Friday, February 10, 2017

A Day by the Bay, Part One: Barview Jetty

Oregon's north coast is a highly popular place to visit all year long. Highway 26 leads out of Portland, heads over the Coast Range, and ends near touristy Seaside. A short drive north leads to artsy Cannon Beach and historic Astoria. While these are excellent destinations (we like them ourselves), when winter lingers long and we need a getaway, we head for a less-traveled part of the north coast: Tillamook County. Of course, that may entail taking winding, narrow Highway 6. Branching off of Highway 26 near the little town of Banks, it twists and gallops over the hills, roughly following the Wilson River. This route is absolutely worth the drive, road conditions permitting. The wild Wilson is known for its limpid, blue-green water and excellent fishing. In addition, Highway 6 passes through the Tillamook State Forest, which is filled with recreational opportunities. Camp, hike, ride ATVs, mountain bikes, or horses. Stop at the visitor's center. But wait...we were going to Barview!

Whether you take Highway 6 or drive to Tillamook from another coastal town, simply head north up Highway 101. You will drive along the edge of Tillamook Bay, through modest Bay City and salty Garibaldi to Barview. If you should find yourself in Rockaway, turn around. You blinked and missed it!

Barview is an interesting, if tiny, settlement. This area was originally inhabited by the Tillamook (or "Killamook") people, who were known for their skillfully-woven baskets and high-quality canoes. By 1900, the community of Barview had formed on the east bank of the bay. In 1908, the Tillamook Bay Lifesaving Station was built here; in fact it still remains, abandoned and derelict, facing an uncertain future. Meanwhile, Barview became a popular jumping-off point for visitors headed to the growing city of Bayocean. A jetty was built on the north side of the bay, but the south side waited many years for its jetty. In the meantime, Bayocean Spit was breached and the town was lost to the sea. Barview, however, stood strong on its sturdy bank. These days, Highway 101 runs alongside the bay with a strip of railroad tracks in between. Homes perch on the narrow sliver of ground betwixt the tracks and the bay.

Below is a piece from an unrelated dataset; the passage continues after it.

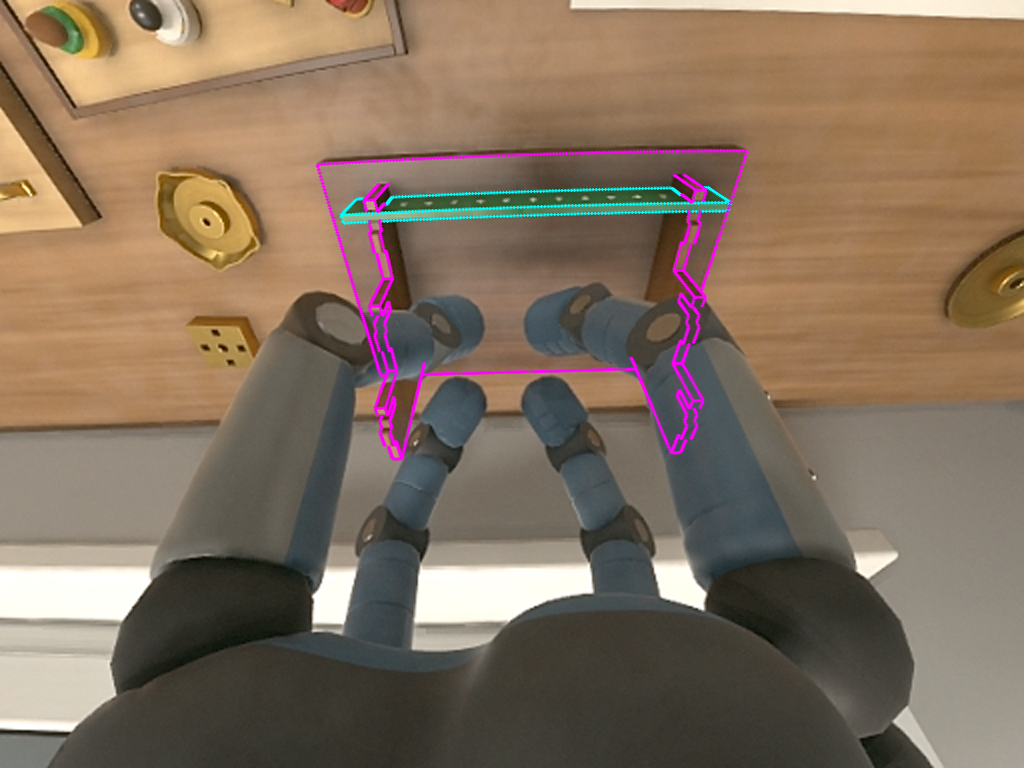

Look for a humble street heading seaward over the train tracks to Barview Jetty Park. This county park seems to have been built in fits and starts, but they have included almost everything. Park your RV in a wide-open lot? No problem. Tuck your tent into a cozy, treed hideaway? Got it. Rent a cabin? Got that, too. Camp near the jetty itself, exposed to the wind and spray? Certainly. The scent of the ocean breeze mingles with the aroma of campfire smoke as evening creeps in.

Day-use area #1
Not here to camp? There are also two free day-use areas. To reach the first, look to your left at the campground entrance for a small parking lot. This peaceful stop has views over the bay itself and is a good place to relax and watch fishing boats go by. Notice the tip of abandoned Bayocean Spit across the water. There is an old concrete structure here that makes a good lookout.

Day-use area #2
To find the second day-use area, keep going on the road to your left. You will soon be on the base of Barview Jetty itself. Simply pull up and park alongside the channel to watch ocean swells push past the infamous Tillamook Bar, one of the roughest on the coast. No less than five rivers rush through this relatively small gap, and no photograph can truly capture the power of the wrestling water. While many people walk out the jetty to fish, be aware that large waves can suddenly sweep over and pull you in. Click here for maps of the bay and extensive information on safely fishing and clamming in the wide, sometimes treacherous basin.

Look on the north side of the parking lot for a short trail to a half-mile-long ocean beach. You will also find a little bald hill with viewing benches at the top. Its graveled path is long and smooth, so it could potentially be accessible for wheelchairs. This hillock looks out over low, rolling dunes as well as the beach. Bring binoculars to watch for wildlife.

Barview Jetty is a simple park in an often-missed part of the coast, but the locals and the fishermen know it well. If you plan to stay, be sure to book a spot ahead of time if you can (be aware that its popularity makes for relatively high camping fees). Alternately, try Nehalem Bay State Park north of Rockaway or Cape Lookout to the south. Either way, you will discover the north coast's "Roads Less Traveled."